I'm trying to find the angle between two sides drawn from center for a tetrahedron.

I assumed that each face makes solid angle $\pi$ at the center and angle between three sides is equal. So I did the following $$\int_0^x\int_0^x \sin \theta \; d\theta \;d\phi = \pi$$ I am assuming that the surface is equal to solid angle in this figure if radius is 1

I am getting $x = 2.094 \approx 120$, degrees. I should be getting close to 109.

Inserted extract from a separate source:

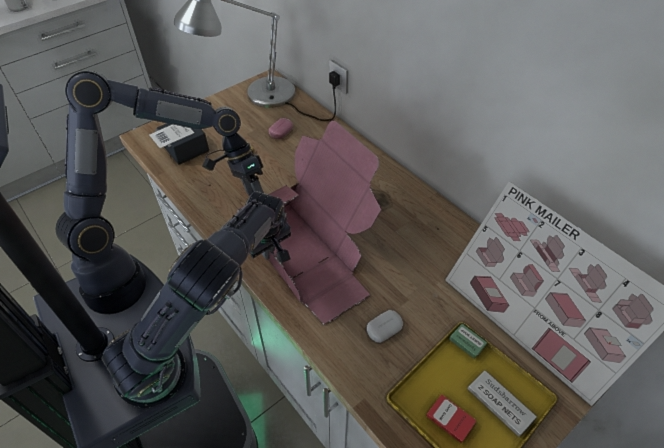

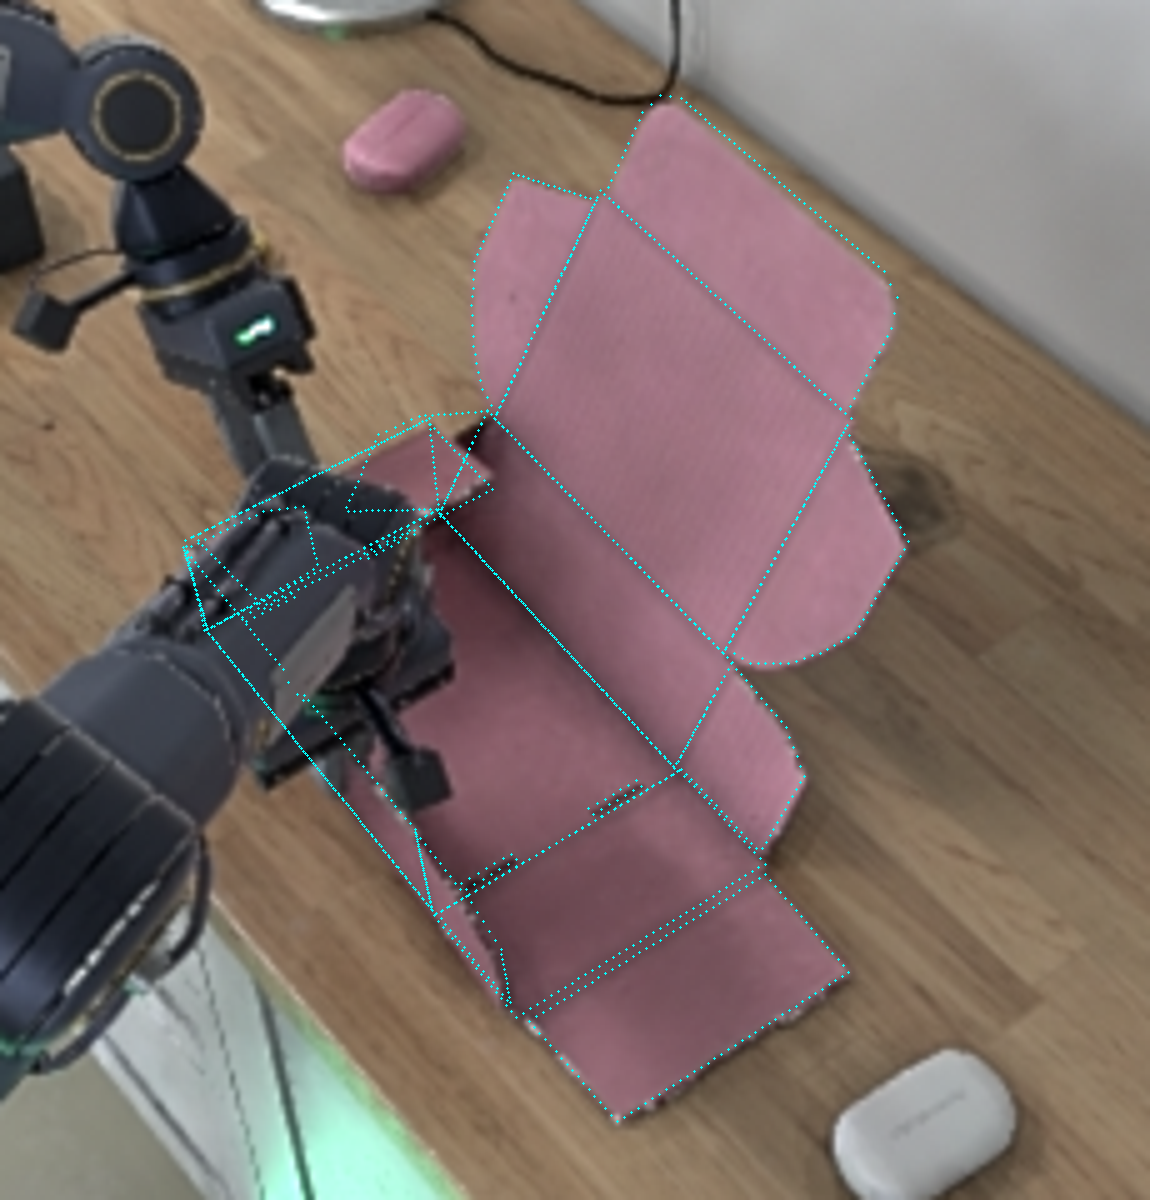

Furthermore I'm trying to generalize it to any solid angle made by three sides having equal angle between them. Can you suggest what assumption did I make wrong? Or taking tetrahedron as particular example was incorrect?

-
I don't understand the "So". How is making the integral go up to $x$ in both angles related to the (correct) statement preceding the integral? – joriki Oct 5 '12 at 20:36
@joriki I assumed both $\theta$ and $\phi$ should have the same value. – Monkey D. Luffy Oct 5 '12 at 20:38
I see that you assumed that, but I don't see why. – joriki Oct 5 '12 at 20:44
@joriki shouldn't $\iint \sin \theta \; d\theta \;d\phi$ give the surface area when radius equal 1? – Monkey D. Luffy Oct 5 '12 at 20:48
Of course I have an idea for it; I thought the point of the question was to understand why your idea gives the wrong answer. If you're looking for an approach that gives the right answer, put the vertices of the tetrahedron at $(4,0,0,0)$, $(0,4,0,0)$, $(0,0,4,0)$, $(0,0,0,4)$ and the centre at $(1,1,1,1)$ and calculate the cosine from the dot products of the differences. – joriki Oct 5 '12 at 21:05

Here are two flaws: if one vertex of the tetrahedron is at the north pole ($\theta=0$), and another vertex is located at $(\theta,\phi)= (x,0)$, then it is not the case that a third vertex is at $(x,x)$. The difference in "longitude" between two points on the sphere is not the angle between them, even if they are on the same latitude; the difference in longitude is instead the angle their projections onto the $xy$-plane make.
In addition, lines of latitude are not great circles: the region given by $0\leq \phi\leq 2\pi/3$ and $0\leq \theta \leq x$ will never be the projection of one face of the tetrahedron onto the sphere.